個人差はありますが、平均的には半年程度かかります。
長い場合は、1年以上から数年かかることもあります。
ニキビ跡の重症度の違いや肌の再生能力には個人差があるため、治療期間は異なります。
Q10.それだけ長い期間がかかるなら、ニキビ跡ができないようにすることが大切ですね。
その通りです。
ニキビ跡は、治療が遅れると、それだけ改善するのに時間がかかってしまいます。
だから、ニキビができてしまった時点で、早く皮膚科や美容皮膚科で治療を受けることをおすすめします。
もっと言えば、ニキビができにくい肌質や体づくりをしていただければと思います。
男性でも女性でも、バランス良く栄養素を摂るなど日頃の食生活や生活習慣も大切です。
Q11.予防が大切なことがよくわかりました。一方で、今、ニキビ跡を治療している方もおられます。ホームケアで大切なことは何でしょうか?
まず、ニキビ跡やその周辺の肌を擦らないなど、刺激を与えないようにすることが大切です。
また、スキンケアで保湿をしっかり行うことや、ビタミンC誘導体入りの化粧品などで補うことも大切です。
Q12.ニキビ跡の治療中でも食生活は大切ですよね。
はい。大切です。
新しいニキビの原因を防ぐ上でも、暴飲暴食は控えていただきたいです。
糖質をたくさん摂ったり暴飲暴食すると、ビタミンBがたくさん消費されます。
そのため、体にビタミンBが不足してしまいます。
ビタミンBは、皮脂腺のはたらきをコントロールしているので、不足すると皮脂分泌が過剰になってしまいます。
その結果、ニキビができやすくなるのです。
暴飲暴食をしないことや糖質を摂り過ぎないことが良いのですが、もし摂り過ぎてしまった場合などは、サプリなどでビタミンBを補うなど対策することも大切です。
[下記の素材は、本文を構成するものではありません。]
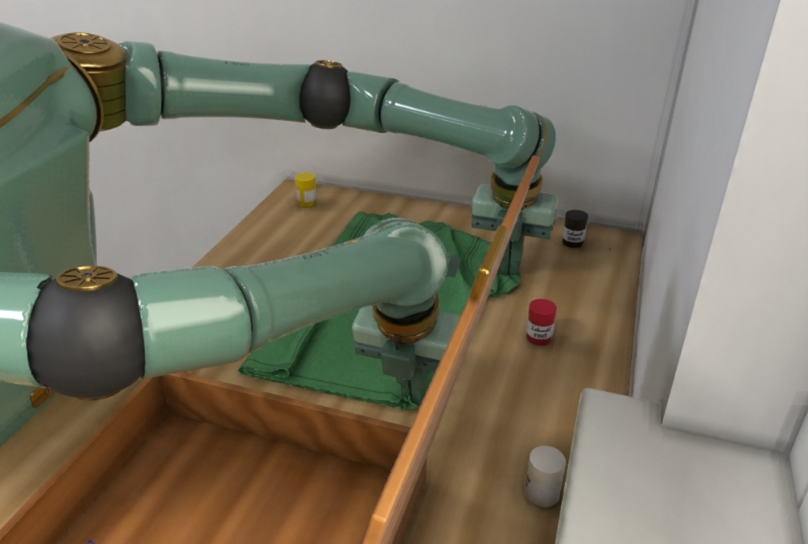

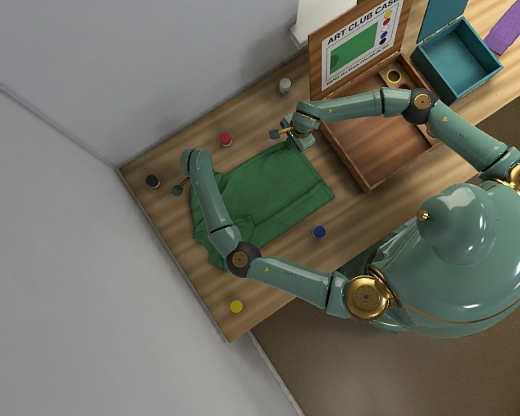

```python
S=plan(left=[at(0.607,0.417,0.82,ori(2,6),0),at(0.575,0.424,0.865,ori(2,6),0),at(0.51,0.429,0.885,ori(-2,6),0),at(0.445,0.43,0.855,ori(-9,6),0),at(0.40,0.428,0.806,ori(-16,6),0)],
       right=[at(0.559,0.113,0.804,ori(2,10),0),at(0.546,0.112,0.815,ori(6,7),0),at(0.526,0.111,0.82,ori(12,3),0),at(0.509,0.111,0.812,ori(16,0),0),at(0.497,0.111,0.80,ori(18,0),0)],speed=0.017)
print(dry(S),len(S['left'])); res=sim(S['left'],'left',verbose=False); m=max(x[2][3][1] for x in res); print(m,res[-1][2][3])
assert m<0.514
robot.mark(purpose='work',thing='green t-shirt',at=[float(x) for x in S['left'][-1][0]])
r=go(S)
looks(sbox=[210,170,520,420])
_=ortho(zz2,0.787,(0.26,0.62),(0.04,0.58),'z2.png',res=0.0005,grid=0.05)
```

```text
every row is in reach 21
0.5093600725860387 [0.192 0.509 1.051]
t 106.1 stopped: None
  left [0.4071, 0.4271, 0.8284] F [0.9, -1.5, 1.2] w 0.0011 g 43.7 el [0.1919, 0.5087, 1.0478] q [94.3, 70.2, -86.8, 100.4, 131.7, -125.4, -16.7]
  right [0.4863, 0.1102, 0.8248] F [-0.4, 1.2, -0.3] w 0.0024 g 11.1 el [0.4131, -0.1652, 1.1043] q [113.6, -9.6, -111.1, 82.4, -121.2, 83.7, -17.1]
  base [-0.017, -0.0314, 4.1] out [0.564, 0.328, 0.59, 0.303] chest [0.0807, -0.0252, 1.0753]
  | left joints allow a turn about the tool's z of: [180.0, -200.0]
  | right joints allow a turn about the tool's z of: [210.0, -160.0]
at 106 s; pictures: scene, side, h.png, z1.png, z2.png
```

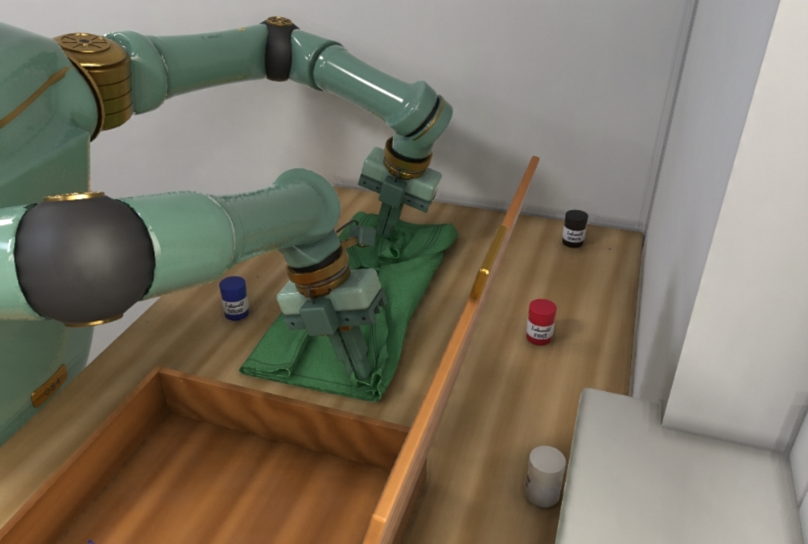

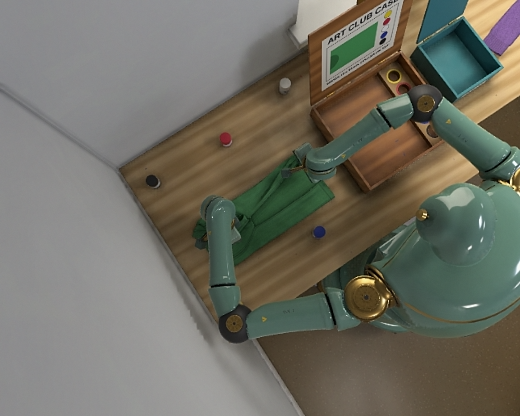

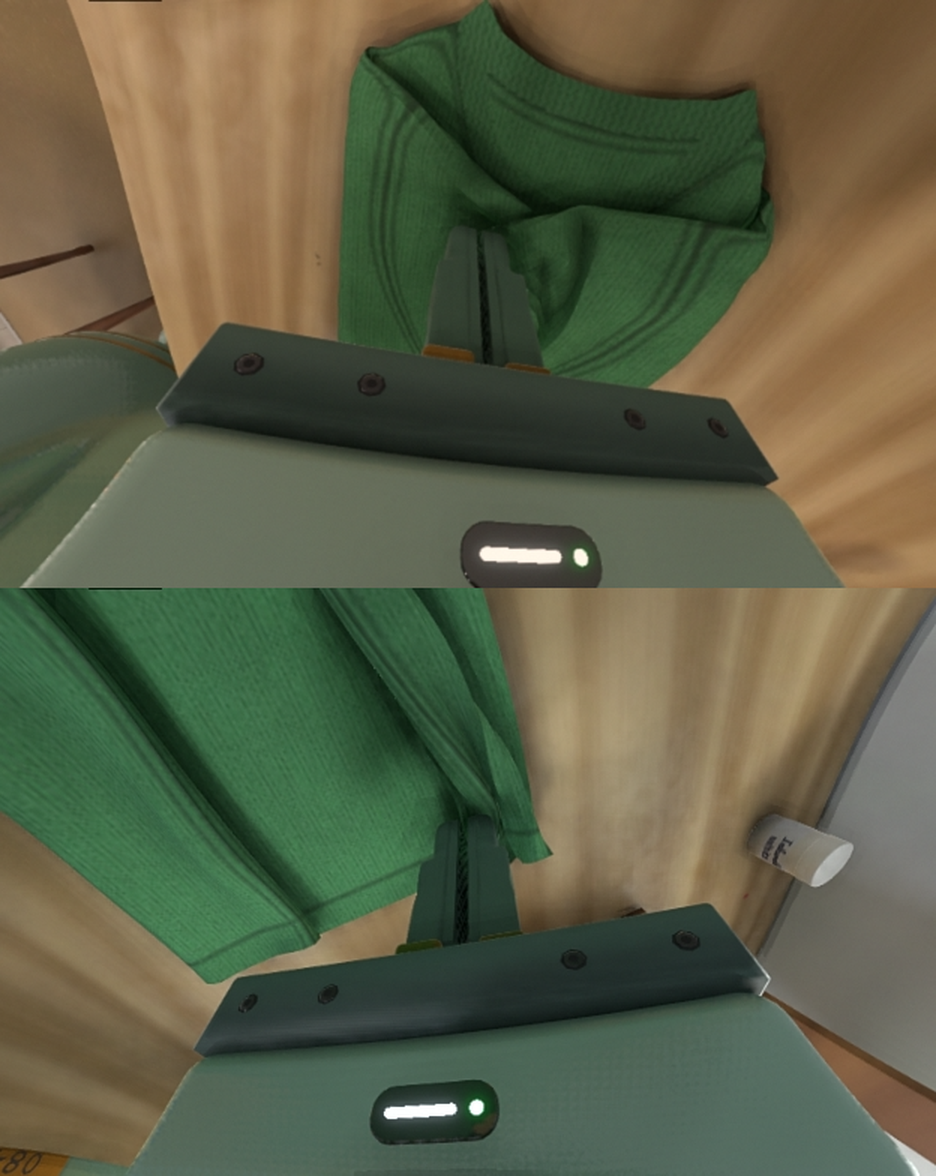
ニキビ跡の治療中は、スキンケアと正しい生活習慣で新しいニキビを作らないようにしていただければと思います。
4.ニキビ跡の治療に関するよくある質問
Q1.ニキビ跡は自然に消えますか?
赤み(炎症後紅斑)と黒ずみ(炎症後色素沈着)に関しては、多くの場合、放っておいても自然に消えます。
しかし、凸凹やクレーターになったニキビ跡は自然に消えません。
Q2.ニキビ跡は美容皮膚科では保険診療で治せますか?
美容皮膚科でのニキビ跡の治療は自費診療です。そのため、保険診療では治せません。
Q3.ニキビ跡を治す内服薬はありますか?
ビタミンCを含むシナールやビタミンB1、B2、B6、B12が配合されているノイロビタン、
ビタミンEが配合されてるユベラなどで、赤みのあるニキビ跡や茶色っぽくなったニキビ跡の改善効果が期待できます。
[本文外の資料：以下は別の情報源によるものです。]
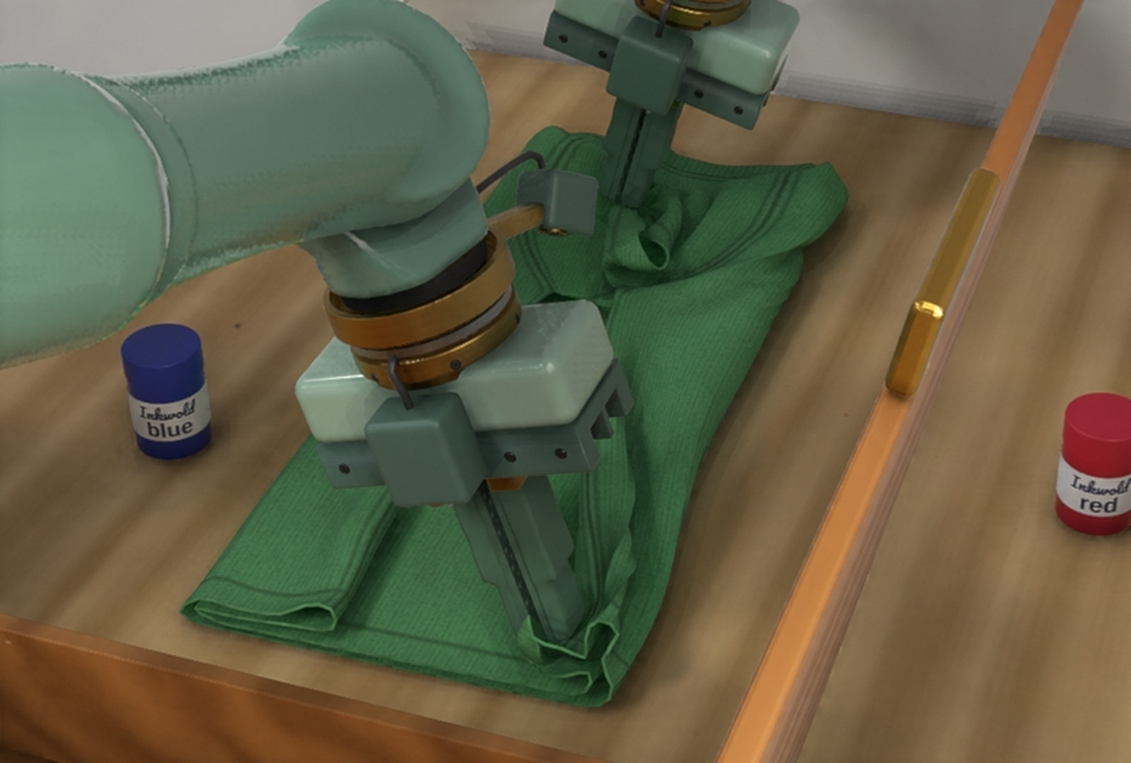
Q4.望月先生に教えていただいた以外のニキビ痕治療はありますか?
はい。いくつかのニキビ痕治療があります。
たとえば、LED治療(ヒーライトⅡ)は、ニキビ痕の赤みや色素沈着におすすめです。
また、最新マイクロニードルRF(高周波)を使った治療法であるシルファームXもニキビ痕治療に使われます。
これは、微細な針で肌に穴をあけ、肌奥の真皮層に直接熱を与えニキビ跡などに効果を発揮する治療です。
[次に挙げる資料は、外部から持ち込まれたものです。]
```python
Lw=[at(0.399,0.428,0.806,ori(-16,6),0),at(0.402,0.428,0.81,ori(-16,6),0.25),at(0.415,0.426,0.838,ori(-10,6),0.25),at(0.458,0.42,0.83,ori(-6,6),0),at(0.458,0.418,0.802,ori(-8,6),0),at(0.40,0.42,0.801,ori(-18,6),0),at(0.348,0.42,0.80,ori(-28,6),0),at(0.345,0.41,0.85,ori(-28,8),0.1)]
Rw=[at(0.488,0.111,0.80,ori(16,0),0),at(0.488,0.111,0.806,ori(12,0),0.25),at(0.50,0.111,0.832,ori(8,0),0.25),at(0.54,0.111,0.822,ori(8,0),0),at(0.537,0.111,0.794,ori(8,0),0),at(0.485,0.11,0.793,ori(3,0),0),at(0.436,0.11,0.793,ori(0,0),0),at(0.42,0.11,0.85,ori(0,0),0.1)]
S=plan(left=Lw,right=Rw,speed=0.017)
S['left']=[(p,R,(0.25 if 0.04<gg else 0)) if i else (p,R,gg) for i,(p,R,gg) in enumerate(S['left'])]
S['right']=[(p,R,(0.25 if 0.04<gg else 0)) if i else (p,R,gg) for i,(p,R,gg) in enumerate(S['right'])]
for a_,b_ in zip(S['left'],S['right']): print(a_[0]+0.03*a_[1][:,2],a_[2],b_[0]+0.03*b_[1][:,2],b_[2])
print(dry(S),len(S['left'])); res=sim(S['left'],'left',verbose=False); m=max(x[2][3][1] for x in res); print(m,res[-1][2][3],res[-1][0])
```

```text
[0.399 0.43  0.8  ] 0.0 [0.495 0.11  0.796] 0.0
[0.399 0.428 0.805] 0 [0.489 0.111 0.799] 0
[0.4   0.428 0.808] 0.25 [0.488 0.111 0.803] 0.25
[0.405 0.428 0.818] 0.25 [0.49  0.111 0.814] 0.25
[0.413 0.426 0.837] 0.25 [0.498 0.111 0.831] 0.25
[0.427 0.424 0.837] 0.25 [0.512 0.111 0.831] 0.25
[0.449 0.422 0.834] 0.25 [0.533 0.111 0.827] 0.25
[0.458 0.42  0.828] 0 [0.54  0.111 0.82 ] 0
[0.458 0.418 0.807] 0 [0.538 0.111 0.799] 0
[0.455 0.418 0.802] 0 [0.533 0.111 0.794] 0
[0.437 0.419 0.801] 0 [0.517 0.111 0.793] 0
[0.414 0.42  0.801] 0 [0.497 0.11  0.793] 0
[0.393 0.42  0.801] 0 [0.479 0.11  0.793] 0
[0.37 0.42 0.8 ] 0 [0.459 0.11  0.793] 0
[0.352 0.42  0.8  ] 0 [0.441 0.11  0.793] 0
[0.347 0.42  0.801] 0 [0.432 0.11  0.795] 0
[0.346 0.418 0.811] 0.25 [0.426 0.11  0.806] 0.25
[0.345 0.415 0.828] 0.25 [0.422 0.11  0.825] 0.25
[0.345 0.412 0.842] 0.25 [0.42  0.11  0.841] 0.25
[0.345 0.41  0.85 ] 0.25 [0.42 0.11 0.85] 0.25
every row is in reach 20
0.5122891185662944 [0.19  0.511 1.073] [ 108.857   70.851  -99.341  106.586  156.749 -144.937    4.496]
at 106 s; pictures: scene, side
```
さらに、特殊な専用の針を使用し、ニキビ痕直下の固くなった皮膚の繊維を切り離すことでクレーターを治す「サブシジョン」という治療法も登場しています。
サブシジョンは、クレーターの原因となっている瘢痕組織を剥離するため、物理的にクレーターを改善させる効果が期待できます。
<参考記事>
シルファームXの効果は?ダーマペンやポテンツァとの違いも解説
Q5.紫外線はニキビやニキビ痕に悪影響を与えますか?
はい。ニキビの炎症部位に紫外線ダメージが加わるとメラニンの合成が促進されるため、色素沈着が残ってニキビ痕になるリスクが高くなります。
ニキビ痕を防ぐためにもニキビが気になる場合が、紫外線対策を怠らないようにしましょう。
5.まとめ
RURIクリニック院長の望月瑠璃子先生をお迎えして、ニキビ跡の原因や治療にについてお話をお伺いしました。
ニキビ跡は、ニキビがひどい場合に炎症が治まったあとに目立ちます。
一度、目立つと治療には長い期間かかってしまいます。
だから、予防することが最も大切です。
しかし、できてしまっても諦める必要はありません。
今では、ニキビ跡を美容医療で治療する方法がたくさんありますので、自分に合うクリニックを見つけて改善を目指しましょう。
もちろん、合わせてスキンケアや正しい生活習慣を身につけることも大切です。
この記事が、ニキビ跡に悩んでいて何とかしたい方のお役に立てば幸いです。